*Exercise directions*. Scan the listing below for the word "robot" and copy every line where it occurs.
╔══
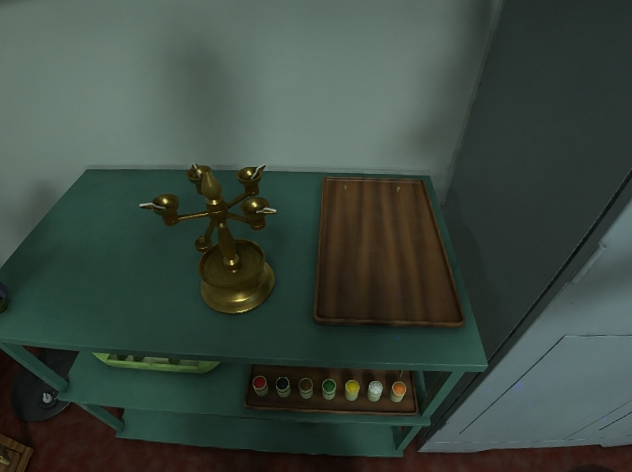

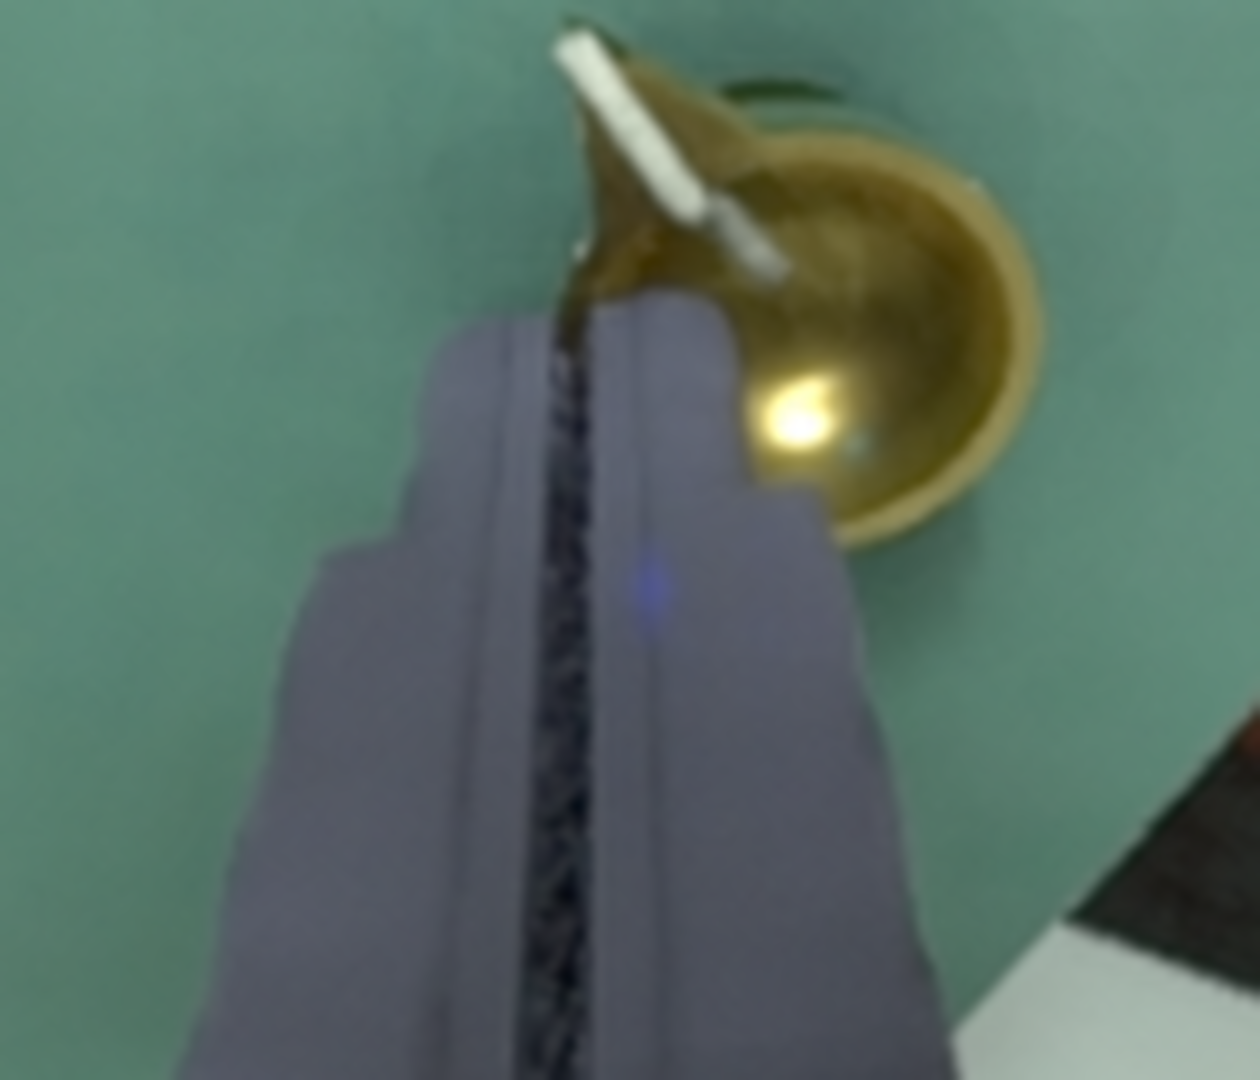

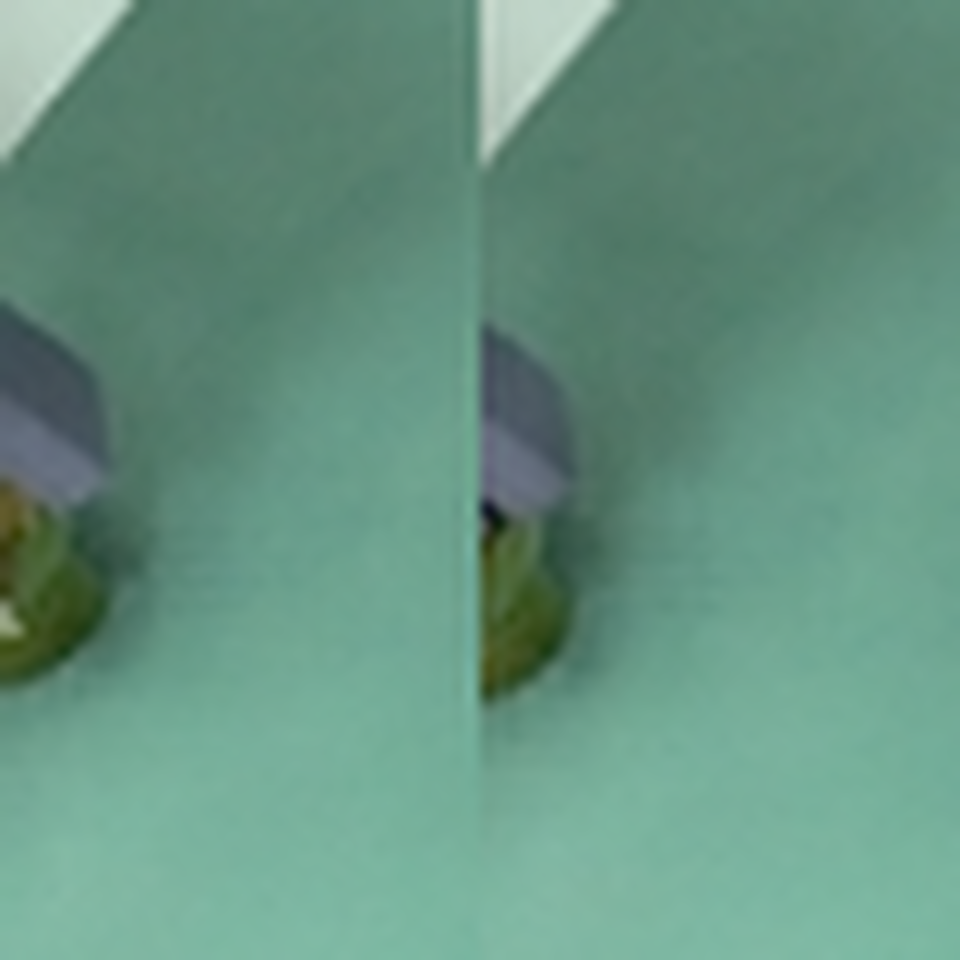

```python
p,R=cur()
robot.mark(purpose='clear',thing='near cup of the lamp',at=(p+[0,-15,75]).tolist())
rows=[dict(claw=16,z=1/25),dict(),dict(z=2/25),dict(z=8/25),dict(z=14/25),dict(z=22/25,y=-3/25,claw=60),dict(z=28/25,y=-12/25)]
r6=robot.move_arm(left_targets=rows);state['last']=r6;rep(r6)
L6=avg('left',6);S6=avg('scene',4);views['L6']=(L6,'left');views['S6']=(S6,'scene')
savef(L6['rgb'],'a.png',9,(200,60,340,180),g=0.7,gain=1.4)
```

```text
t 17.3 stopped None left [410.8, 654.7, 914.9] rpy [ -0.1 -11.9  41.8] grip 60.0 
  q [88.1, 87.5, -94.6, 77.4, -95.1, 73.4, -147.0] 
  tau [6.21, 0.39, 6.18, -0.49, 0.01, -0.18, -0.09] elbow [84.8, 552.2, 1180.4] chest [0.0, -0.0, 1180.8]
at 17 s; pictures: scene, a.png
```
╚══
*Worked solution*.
robot.mark(purpose='clear',thing='near cup of the lamp',at=(p+[0,-15,75]).tolist())
r6=robot.move_arm(left_targets=rows);state['last']=r6;rep(r6)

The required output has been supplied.